Some of them hesitated longer than others, some went abroad, some placed their lives at the disposal of the Workers’ Republic and carried out the most dangerous tasks on the front in the Civil War. Some are still wavering. With a sort of unfailing instinct, however, the bourgeois press of the whole world denounced the stand taken by Semenov and Konopleva with the cry of “Renegades.” At the time of the blockade of Soviet Russia it came to the final opinion that the Socialist Revolutionaries, of whom it previously had known nothing, were only the Left Wing of the anti-Soviet front or a transmitting fighting mechanism for the terrorist measures ordered from Paris and London. And then one suddenly met with a revolt, a direct stroke of treachery on the part of this Left Wing! A betrayal of the cause which at present unites Chernov with Poincaré. The spiritual revolt of Semenov, Konopleva, and others against the Central Committee of the party and against the real masters working behind the scenes of this Central Committee, against the Socialist Revolutionary Party in its present attitude, is in reality the immediate consequence of all that the past of the Socialist Revolutionary Party has to show in revolutionary spirit and in heroism.
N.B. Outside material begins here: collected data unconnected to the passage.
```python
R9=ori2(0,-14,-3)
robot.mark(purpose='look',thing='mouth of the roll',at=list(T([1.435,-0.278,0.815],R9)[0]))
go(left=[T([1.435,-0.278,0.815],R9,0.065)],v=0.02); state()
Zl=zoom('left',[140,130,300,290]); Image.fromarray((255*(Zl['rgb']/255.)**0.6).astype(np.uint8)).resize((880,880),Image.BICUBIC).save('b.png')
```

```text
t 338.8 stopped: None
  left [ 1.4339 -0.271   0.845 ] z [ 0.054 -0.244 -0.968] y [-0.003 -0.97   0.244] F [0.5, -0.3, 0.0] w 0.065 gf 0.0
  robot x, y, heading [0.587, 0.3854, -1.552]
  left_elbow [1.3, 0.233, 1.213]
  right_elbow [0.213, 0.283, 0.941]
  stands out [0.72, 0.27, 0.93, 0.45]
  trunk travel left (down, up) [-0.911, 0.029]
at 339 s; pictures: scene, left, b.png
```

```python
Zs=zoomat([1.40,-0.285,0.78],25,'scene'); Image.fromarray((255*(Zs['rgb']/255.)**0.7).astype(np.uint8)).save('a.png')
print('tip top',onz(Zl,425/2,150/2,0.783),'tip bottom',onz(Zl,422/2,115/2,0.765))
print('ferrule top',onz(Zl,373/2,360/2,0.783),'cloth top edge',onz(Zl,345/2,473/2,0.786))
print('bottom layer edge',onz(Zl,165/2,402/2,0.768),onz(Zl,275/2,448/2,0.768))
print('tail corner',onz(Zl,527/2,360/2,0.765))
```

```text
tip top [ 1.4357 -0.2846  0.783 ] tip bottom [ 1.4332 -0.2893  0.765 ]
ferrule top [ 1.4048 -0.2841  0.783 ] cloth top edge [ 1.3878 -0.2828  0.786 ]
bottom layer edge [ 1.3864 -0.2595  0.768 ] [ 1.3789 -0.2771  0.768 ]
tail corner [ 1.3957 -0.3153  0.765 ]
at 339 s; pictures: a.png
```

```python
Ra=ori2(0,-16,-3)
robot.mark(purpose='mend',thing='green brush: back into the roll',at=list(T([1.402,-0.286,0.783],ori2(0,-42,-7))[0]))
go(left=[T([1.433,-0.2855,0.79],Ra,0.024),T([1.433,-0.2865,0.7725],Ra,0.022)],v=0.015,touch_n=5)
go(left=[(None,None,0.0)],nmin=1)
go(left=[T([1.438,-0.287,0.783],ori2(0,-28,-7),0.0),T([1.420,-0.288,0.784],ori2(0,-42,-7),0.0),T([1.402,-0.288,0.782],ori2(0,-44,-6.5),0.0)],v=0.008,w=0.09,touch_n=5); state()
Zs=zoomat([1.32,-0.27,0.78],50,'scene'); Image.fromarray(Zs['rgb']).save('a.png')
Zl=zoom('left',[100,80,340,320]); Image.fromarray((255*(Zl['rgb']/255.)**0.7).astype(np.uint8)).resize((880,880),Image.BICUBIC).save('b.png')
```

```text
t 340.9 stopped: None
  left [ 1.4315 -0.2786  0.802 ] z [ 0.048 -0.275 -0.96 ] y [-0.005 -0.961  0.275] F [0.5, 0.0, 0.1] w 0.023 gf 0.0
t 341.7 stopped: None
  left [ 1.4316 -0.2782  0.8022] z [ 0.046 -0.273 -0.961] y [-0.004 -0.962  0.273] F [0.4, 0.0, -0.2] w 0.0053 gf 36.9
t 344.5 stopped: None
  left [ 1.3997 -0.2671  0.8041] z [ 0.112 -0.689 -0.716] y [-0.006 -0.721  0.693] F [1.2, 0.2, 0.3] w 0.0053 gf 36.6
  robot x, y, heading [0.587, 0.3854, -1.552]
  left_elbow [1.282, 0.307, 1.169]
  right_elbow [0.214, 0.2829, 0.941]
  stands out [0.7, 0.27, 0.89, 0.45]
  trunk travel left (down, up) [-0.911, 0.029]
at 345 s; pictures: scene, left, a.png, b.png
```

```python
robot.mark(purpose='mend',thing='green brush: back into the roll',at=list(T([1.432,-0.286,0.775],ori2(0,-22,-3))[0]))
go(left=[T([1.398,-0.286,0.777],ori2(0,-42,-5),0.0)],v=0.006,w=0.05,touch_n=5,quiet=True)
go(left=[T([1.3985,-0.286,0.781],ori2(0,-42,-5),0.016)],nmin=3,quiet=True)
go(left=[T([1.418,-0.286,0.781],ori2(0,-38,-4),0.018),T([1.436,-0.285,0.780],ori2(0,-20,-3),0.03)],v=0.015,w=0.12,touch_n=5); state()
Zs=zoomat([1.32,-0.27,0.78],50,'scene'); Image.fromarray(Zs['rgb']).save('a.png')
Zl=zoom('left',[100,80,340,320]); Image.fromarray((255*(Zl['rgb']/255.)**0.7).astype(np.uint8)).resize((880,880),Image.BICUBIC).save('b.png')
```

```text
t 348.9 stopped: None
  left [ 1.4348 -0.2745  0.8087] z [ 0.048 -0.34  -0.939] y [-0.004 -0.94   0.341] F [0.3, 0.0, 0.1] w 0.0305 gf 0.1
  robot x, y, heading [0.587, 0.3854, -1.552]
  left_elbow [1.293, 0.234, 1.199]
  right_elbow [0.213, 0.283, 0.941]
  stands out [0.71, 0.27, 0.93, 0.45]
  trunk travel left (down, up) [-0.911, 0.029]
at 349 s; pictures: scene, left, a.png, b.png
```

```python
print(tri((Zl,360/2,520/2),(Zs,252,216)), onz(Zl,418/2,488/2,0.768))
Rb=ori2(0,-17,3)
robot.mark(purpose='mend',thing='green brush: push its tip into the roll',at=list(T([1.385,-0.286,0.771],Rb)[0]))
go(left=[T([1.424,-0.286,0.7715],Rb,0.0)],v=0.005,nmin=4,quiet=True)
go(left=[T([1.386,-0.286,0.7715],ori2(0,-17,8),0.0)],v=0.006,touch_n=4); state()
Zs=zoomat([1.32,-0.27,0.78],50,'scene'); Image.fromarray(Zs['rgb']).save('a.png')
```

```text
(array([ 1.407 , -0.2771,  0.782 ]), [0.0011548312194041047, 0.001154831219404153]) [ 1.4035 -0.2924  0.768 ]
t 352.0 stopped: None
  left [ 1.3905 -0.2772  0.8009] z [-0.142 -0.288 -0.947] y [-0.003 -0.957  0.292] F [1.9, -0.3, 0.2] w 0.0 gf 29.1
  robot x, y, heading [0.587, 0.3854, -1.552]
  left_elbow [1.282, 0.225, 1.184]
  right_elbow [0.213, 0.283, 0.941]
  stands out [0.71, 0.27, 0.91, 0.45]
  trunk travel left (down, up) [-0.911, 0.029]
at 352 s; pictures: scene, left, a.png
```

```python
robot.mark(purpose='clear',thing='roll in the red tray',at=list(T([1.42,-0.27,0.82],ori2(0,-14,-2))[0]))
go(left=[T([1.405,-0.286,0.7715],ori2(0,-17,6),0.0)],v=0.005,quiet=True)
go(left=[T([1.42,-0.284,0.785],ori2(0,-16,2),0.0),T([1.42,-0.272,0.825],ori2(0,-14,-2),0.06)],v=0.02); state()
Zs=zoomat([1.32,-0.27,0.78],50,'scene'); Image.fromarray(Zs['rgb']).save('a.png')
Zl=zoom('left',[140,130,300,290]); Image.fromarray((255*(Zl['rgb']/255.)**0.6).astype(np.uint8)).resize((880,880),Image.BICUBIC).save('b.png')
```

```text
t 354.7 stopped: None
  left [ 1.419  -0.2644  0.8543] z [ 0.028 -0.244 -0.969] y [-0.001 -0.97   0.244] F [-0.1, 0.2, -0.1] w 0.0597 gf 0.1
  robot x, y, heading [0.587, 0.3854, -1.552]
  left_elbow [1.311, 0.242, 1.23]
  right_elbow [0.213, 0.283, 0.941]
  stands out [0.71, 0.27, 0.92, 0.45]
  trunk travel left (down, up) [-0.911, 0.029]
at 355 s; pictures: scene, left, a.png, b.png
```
There is only one clear answer to the great and simple question: which and what cause were all the Socialist Revolutionaries serving who were killed in terrorist duels and in street battles, or who died in Siberian hard labor and exile; the cause which is espoused by the Chernovs together with the Noulens, the Poincarés, and the Lloyd Georges, or the cause of the Russia of the Workers and Peasants which, as Genoa demonstrated, is fighting alone against the raging imperialists bloodhounds! Those Socialist Revolutionaries who have stood up against the corrupt clique which is still attempting to profit by the revolutionary traditions of the party can declare with a calm conscience that they are the trustees of all that the past of the Socialist Revolutionary Party has to show in heroism and greatness during the time of suppression and illegal work.